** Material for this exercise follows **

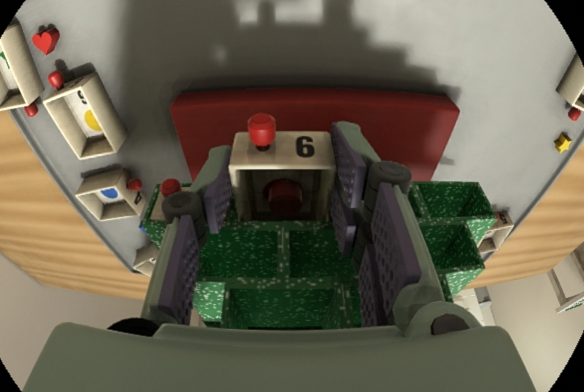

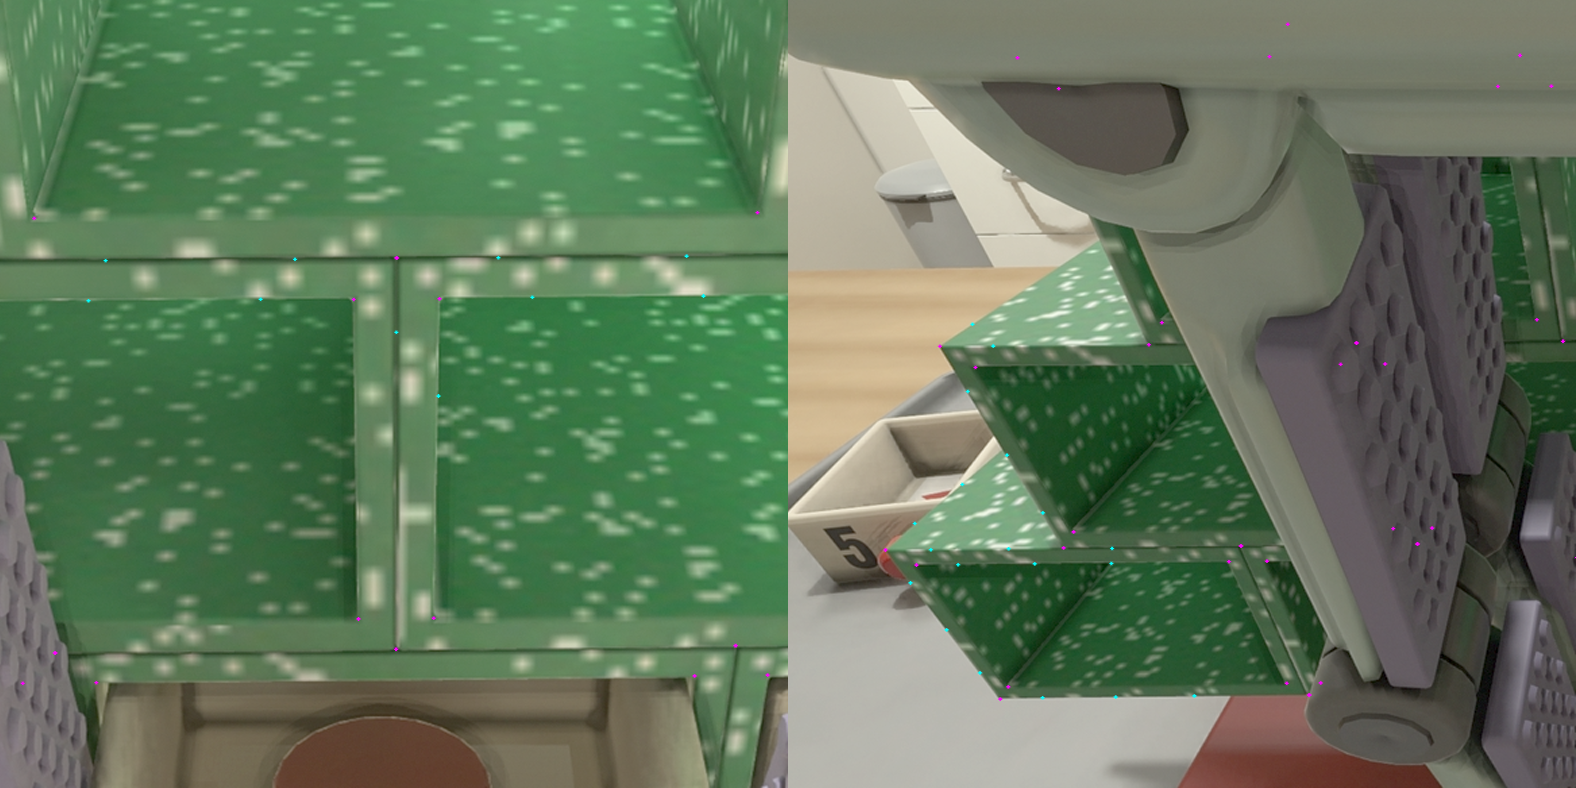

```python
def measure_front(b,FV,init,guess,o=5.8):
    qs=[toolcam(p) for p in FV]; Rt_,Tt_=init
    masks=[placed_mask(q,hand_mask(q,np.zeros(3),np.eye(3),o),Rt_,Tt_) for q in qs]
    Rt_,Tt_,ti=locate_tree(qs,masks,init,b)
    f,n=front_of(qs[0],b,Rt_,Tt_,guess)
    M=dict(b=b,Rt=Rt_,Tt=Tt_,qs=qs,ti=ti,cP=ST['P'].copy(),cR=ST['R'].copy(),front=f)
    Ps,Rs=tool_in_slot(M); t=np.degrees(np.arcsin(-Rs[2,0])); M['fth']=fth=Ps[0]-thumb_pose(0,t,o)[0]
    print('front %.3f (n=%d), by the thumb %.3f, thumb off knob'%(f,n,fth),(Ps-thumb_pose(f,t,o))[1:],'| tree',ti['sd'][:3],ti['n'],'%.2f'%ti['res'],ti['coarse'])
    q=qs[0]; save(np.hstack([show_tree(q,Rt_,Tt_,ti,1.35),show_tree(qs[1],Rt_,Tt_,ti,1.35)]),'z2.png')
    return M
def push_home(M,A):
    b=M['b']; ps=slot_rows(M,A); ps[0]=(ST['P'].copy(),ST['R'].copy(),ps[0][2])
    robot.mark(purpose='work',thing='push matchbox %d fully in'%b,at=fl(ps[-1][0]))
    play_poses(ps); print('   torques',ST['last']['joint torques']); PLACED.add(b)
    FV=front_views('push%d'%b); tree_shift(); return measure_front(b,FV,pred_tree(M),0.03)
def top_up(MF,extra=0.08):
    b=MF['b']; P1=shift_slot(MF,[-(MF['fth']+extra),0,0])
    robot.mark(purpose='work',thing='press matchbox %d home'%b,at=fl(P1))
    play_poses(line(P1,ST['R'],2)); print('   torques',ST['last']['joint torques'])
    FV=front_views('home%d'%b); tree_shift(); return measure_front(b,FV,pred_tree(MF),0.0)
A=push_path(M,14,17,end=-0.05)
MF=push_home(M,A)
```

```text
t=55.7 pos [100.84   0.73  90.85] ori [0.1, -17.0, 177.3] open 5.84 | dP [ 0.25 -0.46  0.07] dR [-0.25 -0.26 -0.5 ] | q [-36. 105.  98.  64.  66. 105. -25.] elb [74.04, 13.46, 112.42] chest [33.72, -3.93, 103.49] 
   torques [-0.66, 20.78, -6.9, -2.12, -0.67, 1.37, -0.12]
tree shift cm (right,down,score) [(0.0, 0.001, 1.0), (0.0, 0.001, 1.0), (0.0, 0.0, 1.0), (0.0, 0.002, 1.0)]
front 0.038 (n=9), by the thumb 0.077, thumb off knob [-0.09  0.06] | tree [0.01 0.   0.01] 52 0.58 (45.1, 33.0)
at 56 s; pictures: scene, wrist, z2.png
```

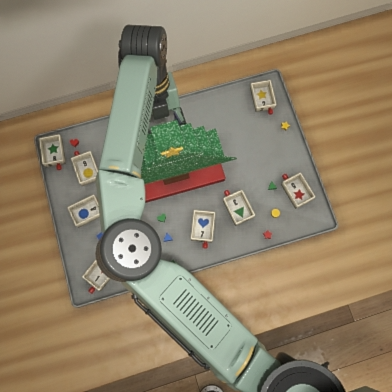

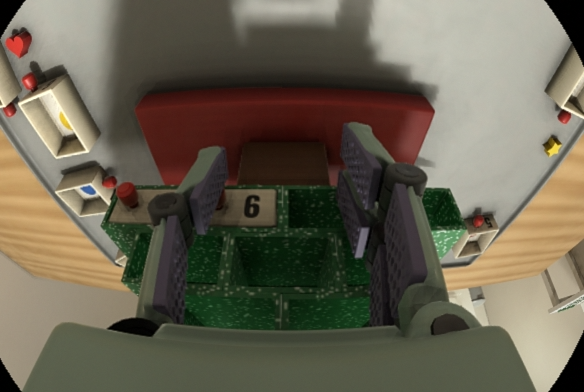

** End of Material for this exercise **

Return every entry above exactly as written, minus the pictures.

```python
def measure_front(b,FV,init,guess,o=5.8):
    qs=[toolcam(p) for p in FV]; Rt_,Tt_=init
    masks=[placed_mask(q,hand_mask(q,np.zeros(3),np.eye(3),o),Rt_,Tt_) for q in qs]
    Rt_,Tt_,ti=locate_tree(qs,masks,init,b)
    f,n=front_of(qs[0],b,Rt_,Tt_,guess)
    M=dict(b=b,Rt=Rt_,Tt=Tt_,qs=qs,ti=ti,cP=ST['P'].copy(),cR=ST['R'].copy(),front=f)
    Ps,Rs=tool_in_slot(M); t=np.degrees(np.arcsin(-Rs[2,0])); M['fth']=fth=Ps[0]-thumb_pose(0,t,o)[0]
    print('front %.3f (n=%d), by the thumb %.3f, thumb off knob'%(f,n,fth),(Ps-thumb_pose(f,t,o))[1:],'| tree',ti['sd'][:3],ti['n'],'%.2f'%ti['res'],ti['coarse'])
    q=qs[0]; save(np.hstack([show_tree(q,Rt_,Tt_,ti,1.35),show_tree(qs[1],Rt_,Tt_,ti,1.35)]),'z2.png')
    return M
def push_home(M,A):
    b=M['b']; ps=slot_rows(M,A); ps[0]=(ST['P'].copy(),ST['R'].copy(),ps[0][2])
    robot.mark(purpose='work',thing='push matchbox %d fully in'%b,at=fl(ps[-1][0]))
    play_poses(ps); print('   torques',ST['last']['joint torques']); PLACED.add(b)
    FV=front_views('push%d'%b); tree_shift(); return measure_front(b,FV,pred_tree(M),0.03)
def top_up(MF,extra=0.08):
    b=MF['b']; P1=shift_slot(MF,[-(MF['fth']+extra),0,0])
    robot.mark(purpose='work',thing='press matchbox %d home'%b,at=fl(P1))
    play_poses(line(P1,ST['R'],2)); print('   torques',ST['last']['joint torques'])
    FV=front_views('home%d'%b); tree_shift(); return measure_front(b,FV,pred_tree(MF),0.0)
A=push_path(M,14,17,end=-0.05)
MF=push_home(M,A)
```

```text
t=55.7 pos [100.84   0.73  90.85] ori [0.1, -17.0, 177.3] open 5.84 | dP [ 0.25 -0.46  0.07] dR [-0.25 -0.26 -0.5 ] | q [-36. 105.  98.  64.  66. 105. -25.] elb [74.04, 13.46, 112.42] chest [33.72, -3.93, 103.49] 
   torques [-0.66, 20.78, -6.9, -2.12, -0.67, 1.37, -0.12]
tree shift cm (right,down,score) [(0.0, 0.001, 1.0), (0.0, 0.001, 1.0), (0.0, 0.0, 1.0), (0.0, 0.002, 1.0)]
front 0.038 (n=9), by the thumb 0.077, thumb off knob [-0.09  0.06] | tree [0.01 0.   0.01] 52 0.58 (45.1, 33.0)
at 56 s; pictures: scene, wrist, z2.png
```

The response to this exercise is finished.